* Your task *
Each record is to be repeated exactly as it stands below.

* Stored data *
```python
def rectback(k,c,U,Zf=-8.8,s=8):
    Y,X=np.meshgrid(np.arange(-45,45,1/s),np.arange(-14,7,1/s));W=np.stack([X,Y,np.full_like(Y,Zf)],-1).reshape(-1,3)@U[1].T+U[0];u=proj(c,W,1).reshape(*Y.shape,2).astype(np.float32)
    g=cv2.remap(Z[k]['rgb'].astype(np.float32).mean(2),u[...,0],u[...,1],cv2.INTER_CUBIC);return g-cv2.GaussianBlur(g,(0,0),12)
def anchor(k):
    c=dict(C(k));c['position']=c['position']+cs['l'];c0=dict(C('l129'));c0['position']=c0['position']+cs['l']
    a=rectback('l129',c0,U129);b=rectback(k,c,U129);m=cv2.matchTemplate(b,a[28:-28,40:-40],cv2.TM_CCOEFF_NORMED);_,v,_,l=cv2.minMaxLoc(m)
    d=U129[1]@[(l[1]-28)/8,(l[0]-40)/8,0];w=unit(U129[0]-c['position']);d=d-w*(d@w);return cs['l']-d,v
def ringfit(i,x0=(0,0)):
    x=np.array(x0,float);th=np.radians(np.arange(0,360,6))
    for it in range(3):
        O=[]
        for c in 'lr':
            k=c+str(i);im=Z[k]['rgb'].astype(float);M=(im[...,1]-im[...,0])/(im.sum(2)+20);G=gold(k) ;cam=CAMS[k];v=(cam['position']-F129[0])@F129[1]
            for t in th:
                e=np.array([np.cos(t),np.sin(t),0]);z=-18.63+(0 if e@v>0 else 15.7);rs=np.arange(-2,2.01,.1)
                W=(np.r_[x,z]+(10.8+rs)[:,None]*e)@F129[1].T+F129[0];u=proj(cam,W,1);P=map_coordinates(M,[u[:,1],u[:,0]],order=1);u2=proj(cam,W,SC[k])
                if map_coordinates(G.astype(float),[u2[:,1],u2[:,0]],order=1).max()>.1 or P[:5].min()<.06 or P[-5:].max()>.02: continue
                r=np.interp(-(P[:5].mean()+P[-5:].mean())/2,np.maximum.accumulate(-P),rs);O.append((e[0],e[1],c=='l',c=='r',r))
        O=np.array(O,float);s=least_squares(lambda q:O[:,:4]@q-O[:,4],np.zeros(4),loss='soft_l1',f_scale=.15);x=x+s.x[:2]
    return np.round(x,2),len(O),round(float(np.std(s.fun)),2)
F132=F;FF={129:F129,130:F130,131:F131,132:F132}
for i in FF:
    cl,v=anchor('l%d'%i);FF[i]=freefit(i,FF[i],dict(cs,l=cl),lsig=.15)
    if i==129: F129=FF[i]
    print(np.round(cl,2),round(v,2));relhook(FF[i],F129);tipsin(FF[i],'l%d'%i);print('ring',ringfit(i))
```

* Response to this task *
```python
def rectback(k,c,U,Zf=-8.8,s=8):
    Y,X=np.meshgrid(np.arange(-45,45,1/s),np.arange(-14,7,1/s));W=np.stack([X,Y,np.full_like(Y,Zf)],-1).reshape(-1,3)@U[1].T+U[0];u=proj(c,W,1).reshape(*Y.shape,2).astype(np.float32)
    g=cv2.remap(Z[k]['rgb'].astype(np.float32).mean(2),u[...,0],u[...,1],cv2.INTER_CUBIC);return g-cv2.GaussianBlur(g,(0,0),12)
def anchor(k):
    c=dict(C(k));c['position']=c['position']+cs['l'];c0=dict(C('l129'));c0['position']=c0['position']+cs['l']
    a=rectback('l129',c0,U129);b=rectback(k,c,U129);m=cv2.matchTemplate(b,a[28:-28,40:-40],cv2.TM_CCOEFF_NORMED);_,v,_,l=cv2.minMaxLoc(m)
    d=U129[1]@[(l[1]-28)/8,(l[0]-40)/8,0];w=unit(U129[0]-c['position']);d=d-w*(d@w);return cs['l']-d,v
def ringfit(i,x0=(0,0)):
    x=np.array(x0,float);th=np.radians(np.arange(0,360,6))
    for it in range(3):
        O=[]
        for c in 'lr':
            k=c+str(i);im=Z[k]['rgb'].astype(float);M=(im[...,1]-im[...,0])/(im.sum(2)+20);G=gold(k) ;cam=CAMS[k];v=(cam['position']-F129[0])@F129[1]
            for t in th:
                e=np.array([np.cos(t),np.sin(t),0]);z=-18.63+(0 if e@v>0 else 15.7);rs=np.arange(-2,2.01,.1)
                W=(np.r_[x,z]+(10.8+rs)[:,None]*e)@F129[1].T+F129[0];u=proj(cam,W,1);P=map_coordinates(M,[u[:,1],u[:,0]],order=1);u2=proj(cam,W,SC[k])
                if map_coordinates(G.astype(float),[u2[:,1],u2[:,0]],order=1).max()>.1 or P[:5].min()<.06 or P[-5:].max()>.02: continue
                r=np.interp(-(P[:5].mean()+P[-5:].mean())/2,np.maximum.accumulate(-P),rs);O.append((e[0],e[1],c=='l',c=='r',r))
        O=np.array(O,float);s=least_squares(lambda q:O[:,:4]@q-O[:,4],np.zeros(4),loss='soft_l1',f_scale=.15);x=x+s.x[:2]
    return np.round(x,2),len(O),round(float(np.std(s.fun)),2)
F132=F;FF={129:F129,130:F130,131:F131,132:F132}
for i in FF:
    cl,v=anchor('l%d'%i);FF[i]=freefit(i,FF[i],dict(cs,l=cl),lsig=.15)
    if i==129: F129=FF[i]
    print(np.round(cl,2),round(v,2));relhook(FF[i],F129);tipsin(FF[i],'l%d'%i);print('ring',ringfit(i))
```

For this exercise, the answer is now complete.